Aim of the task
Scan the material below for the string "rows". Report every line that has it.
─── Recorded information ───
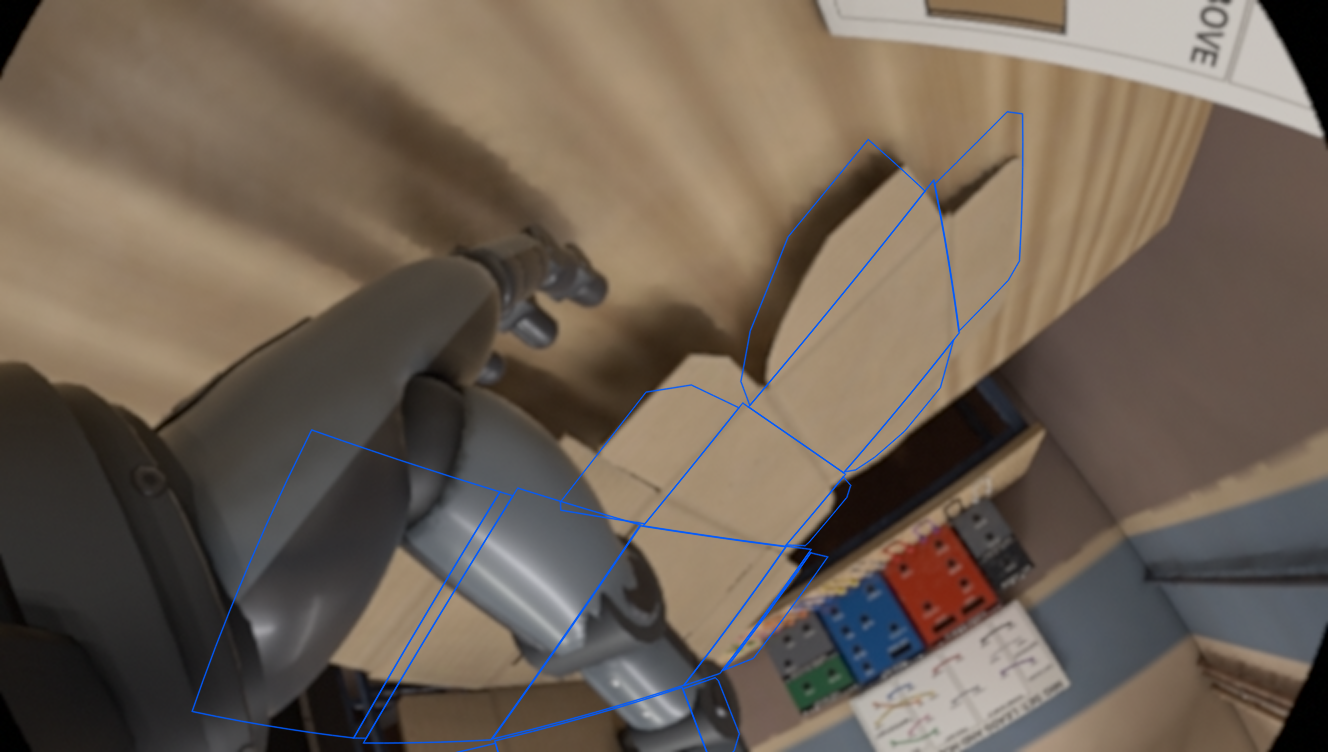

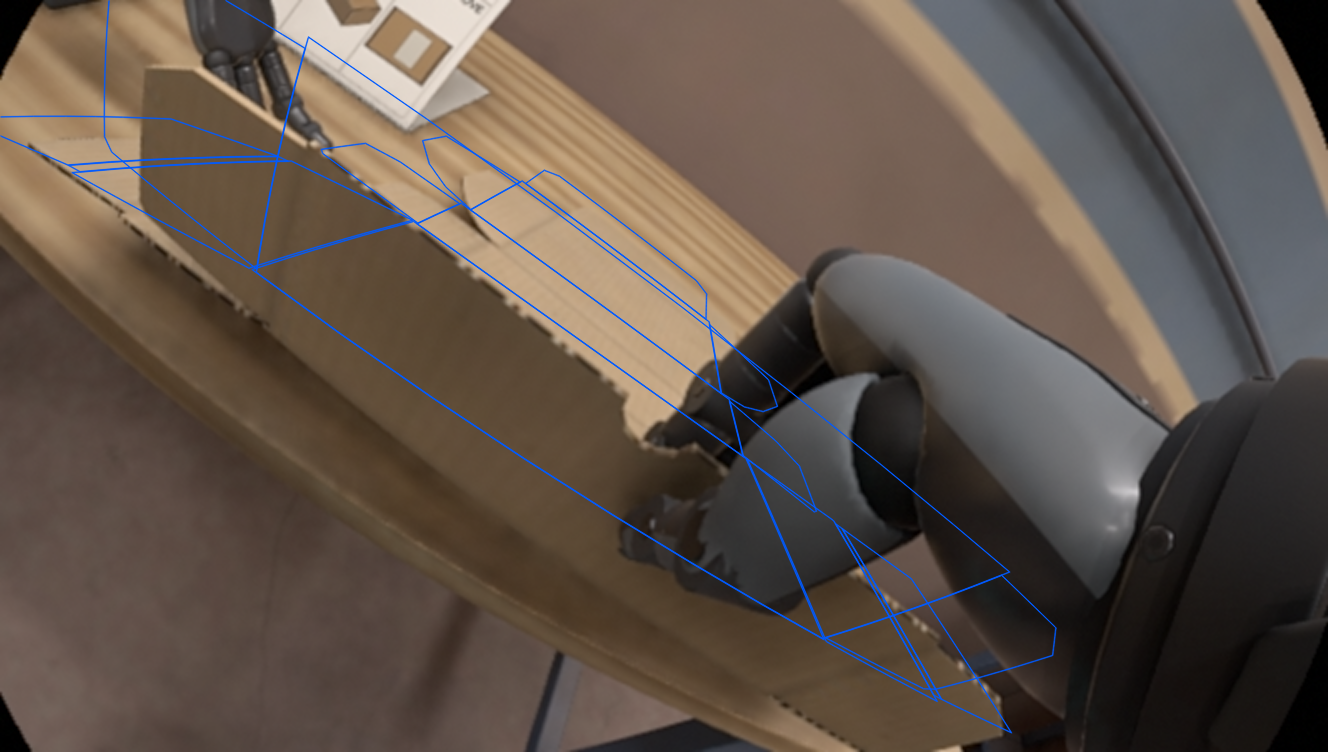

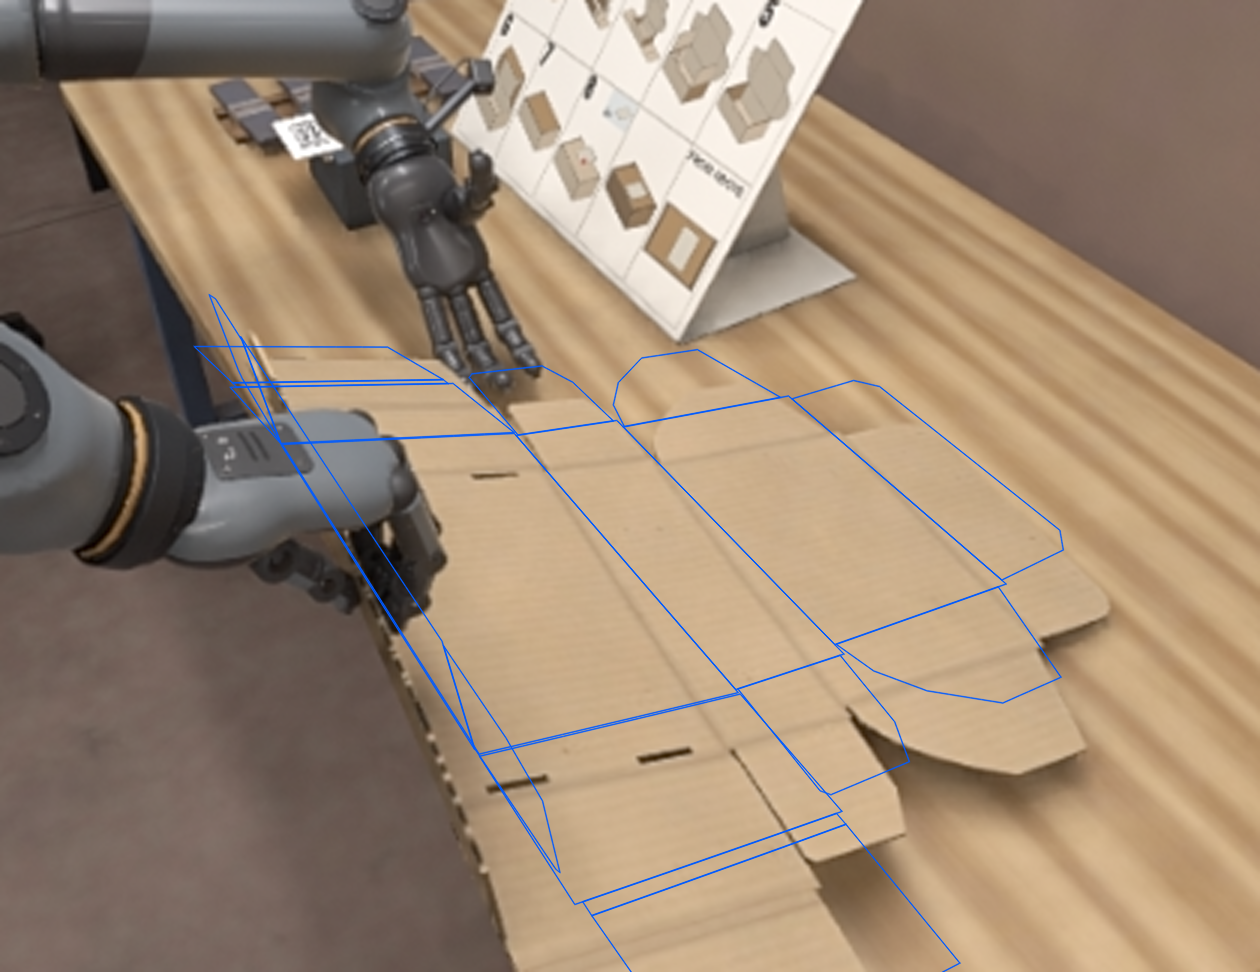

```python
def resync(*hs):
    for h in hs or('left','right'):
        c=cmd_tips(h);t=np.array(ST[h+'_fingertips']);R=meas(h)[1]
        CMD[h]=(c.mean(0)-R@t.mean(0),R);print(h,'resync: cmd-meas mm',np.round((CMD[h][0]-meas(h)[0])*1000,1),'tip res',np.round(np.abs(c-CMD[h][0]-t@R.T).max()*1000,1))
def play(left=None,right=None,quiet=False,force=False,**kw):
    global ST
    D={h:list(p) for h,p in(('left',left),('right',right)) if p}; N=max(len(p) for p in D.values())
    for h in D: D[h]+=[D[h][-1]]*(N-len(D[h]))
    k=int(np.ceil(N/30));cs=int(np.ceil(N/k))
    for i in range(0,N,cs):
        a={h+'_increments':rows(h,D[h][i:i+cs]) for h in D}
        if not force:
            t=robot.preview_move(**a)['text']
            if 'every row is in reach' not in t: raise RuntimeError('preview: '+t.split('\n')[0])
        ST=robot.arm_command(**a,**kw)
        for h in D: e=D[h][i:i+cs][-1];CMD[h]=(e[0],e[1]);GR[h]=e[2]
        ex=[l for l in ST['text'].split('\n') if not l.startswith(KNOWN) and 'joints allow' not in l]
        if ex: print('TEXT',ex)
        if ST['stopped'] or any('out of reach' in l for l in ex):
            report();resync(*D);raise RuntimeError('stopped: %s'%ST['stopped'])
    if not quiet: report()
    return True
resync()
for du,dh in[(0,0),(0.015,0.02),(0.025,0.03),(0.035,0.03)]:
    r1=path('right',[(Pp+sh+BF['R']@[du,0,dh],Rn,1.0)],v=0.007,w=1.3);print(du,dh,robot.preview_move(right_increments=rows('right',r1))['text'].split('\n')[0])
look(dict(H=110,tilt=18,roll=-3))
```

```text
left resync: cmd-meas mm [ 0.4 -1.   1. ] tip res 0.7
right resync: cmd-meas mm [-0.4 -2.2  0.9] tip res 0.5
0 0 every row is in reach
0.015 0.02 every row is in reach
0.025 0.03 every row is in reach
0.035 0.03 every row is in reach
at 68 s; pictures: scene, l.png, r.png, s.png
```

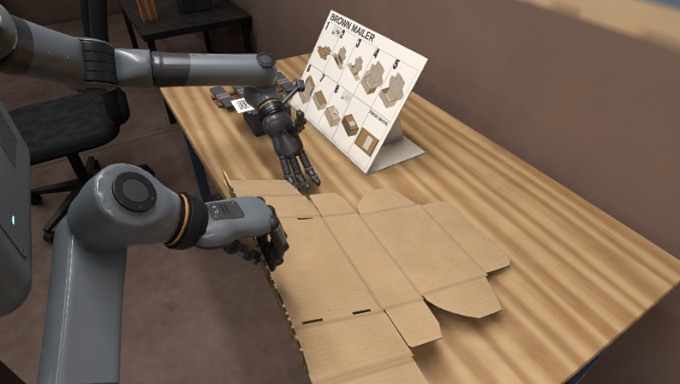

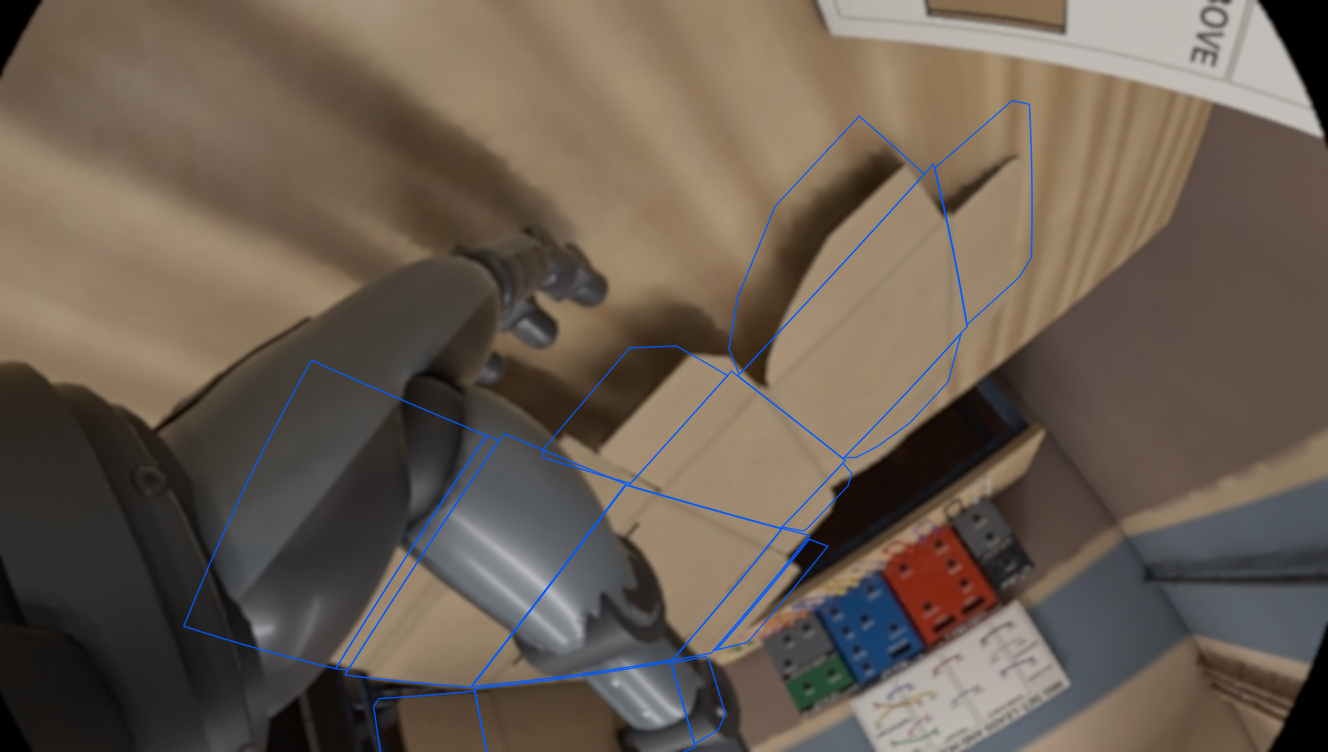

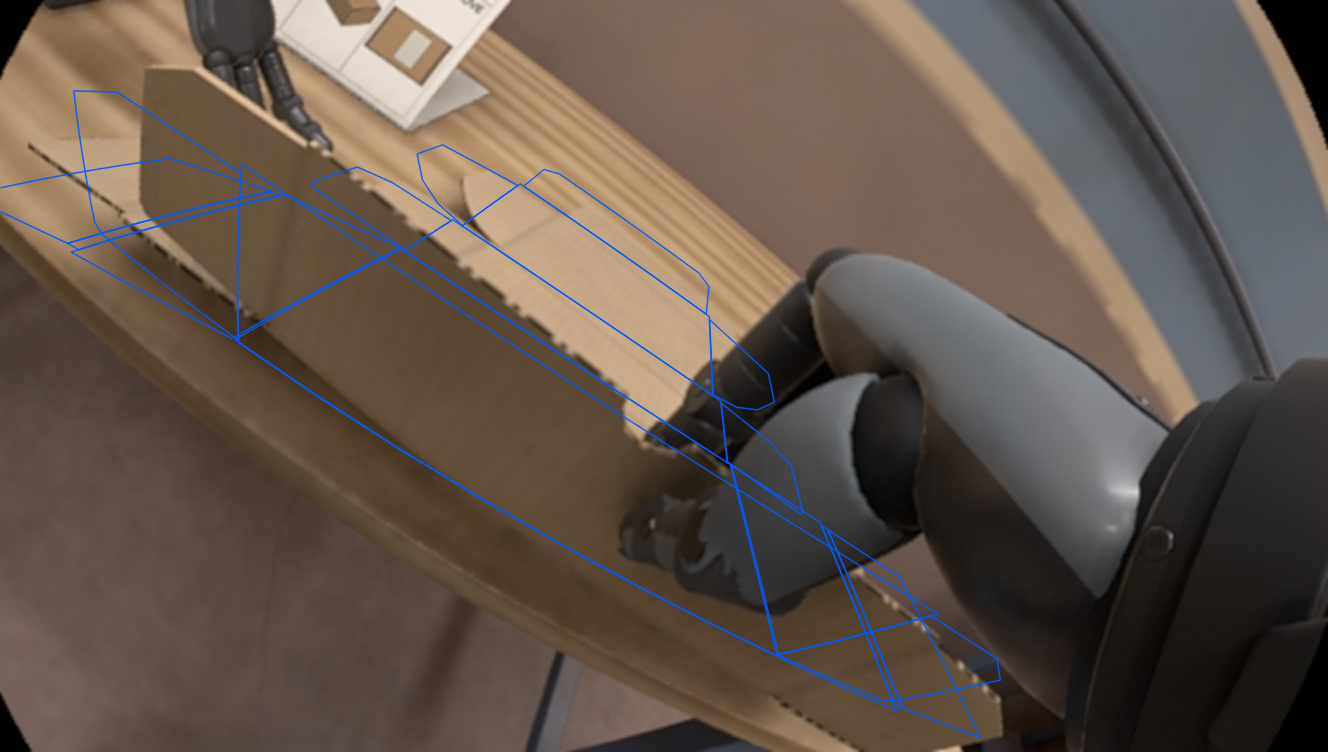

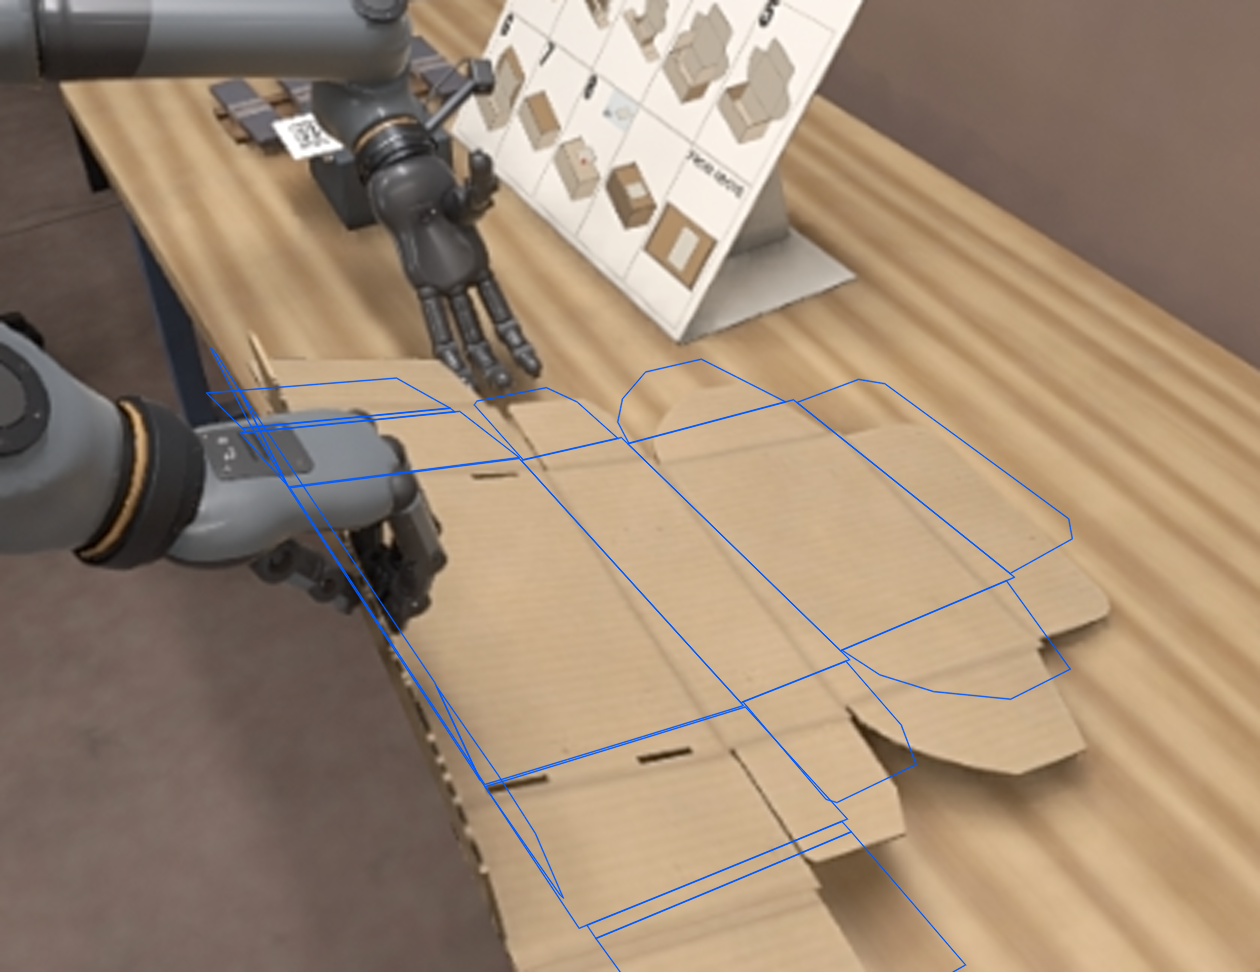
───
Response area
        a={h+'_increments':rows(h,D[h][i:i+cs]) for h in D}
    r1=path('right',[(Pp+sh+BF['R']@[du,0,dh],Rn,1.0)],v=0.007,w=1.3);print(du,dh,robot.preview_move(right_increments=rows('right',r1))['text'].split('\n')[0])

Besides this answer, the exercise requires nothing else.